The clock reads 4:27 as I write this—in a cold bed I now like to call my own, in a city far away
from home that once held the key to all my overripe hopes and aspirations.

I have to go home this weekend. "Home" is a city whose nooks and crevices I know as well as I
do my corporeal body, where my parents wait upon my call every evening.

This weekend I will go home to put all my limited belongings in neatly labeled boxes to be given
away or locked up inside a cabinet.

You see, my parents will relocate later this month.

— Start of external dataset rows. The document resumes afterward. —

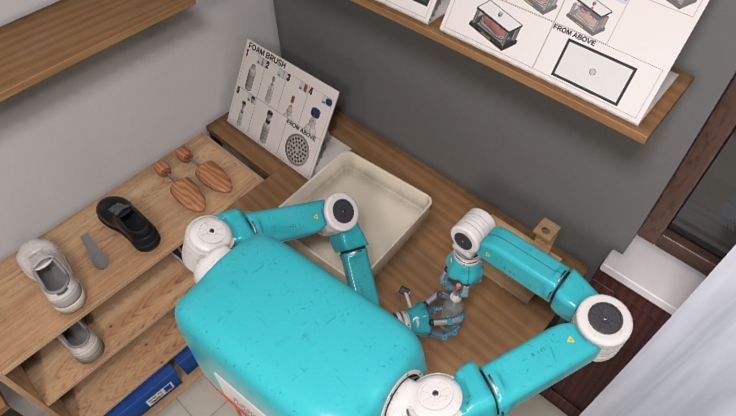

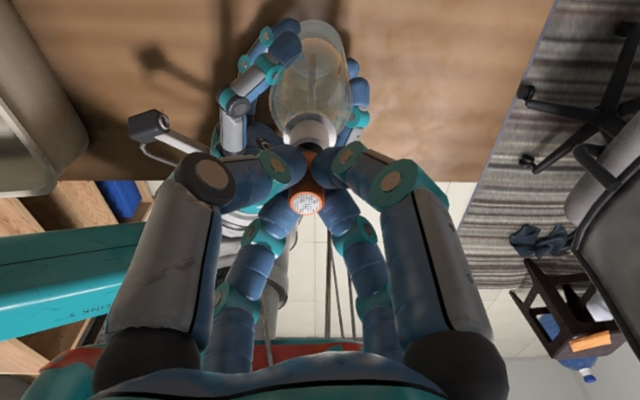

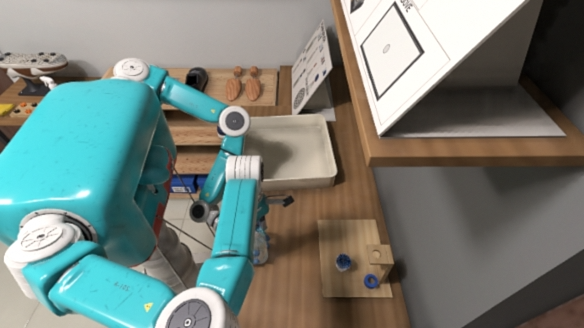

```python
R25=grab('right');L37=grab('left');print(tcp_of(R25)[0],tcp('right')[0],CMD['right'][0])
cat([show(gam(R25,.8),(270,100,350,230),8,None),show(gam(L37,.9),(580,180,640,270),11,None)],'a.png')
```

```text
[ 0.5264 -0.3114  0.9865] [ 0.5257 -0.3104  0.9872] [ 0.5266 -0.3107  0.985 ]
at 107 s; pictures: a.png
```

They will move on to a house wherein I only occupy the guest room. A house where the pantry
isn't packed with my favorite foods, where the cable isn't subscribed to the TV channels only I
watch, and where there is no need for a bookshelf housing books only I read. My shoes will no
longer crowd the tiny shoerack and my father can finally have the almirah all to his own. A
house that no longer smells of my favourite scented candle. A peaceful house devoid of the
sound of my mother nagging me every hour of the day. A house where my father can enjoy his
morning chai the way that he likes it and not the way he has to make it to suit my taste. A house
that would no longer be mine.

Their path has deviated from mine for the first time in nineteen years.

I can't help the bitterness creeping in at the idea of them wanting to leave behind the house I
grew up in, but I must accept that my mother's aging body can no longer dust my vacant room
every morning. I have made my cold hard bed in a city miles away and now I must lie in it.
Besides, how cruel it is of me to want my parents to never patch hole in their lives that I so
willingly left when I took that train to Pune.

It is far too late in the night to ruminate over emotions I should've already made peace with. I
need to wake up early tomorrow and catch the early train to bid my final adieu to the 100 square
meter house where I uttered my first "papa". The house of my childhood.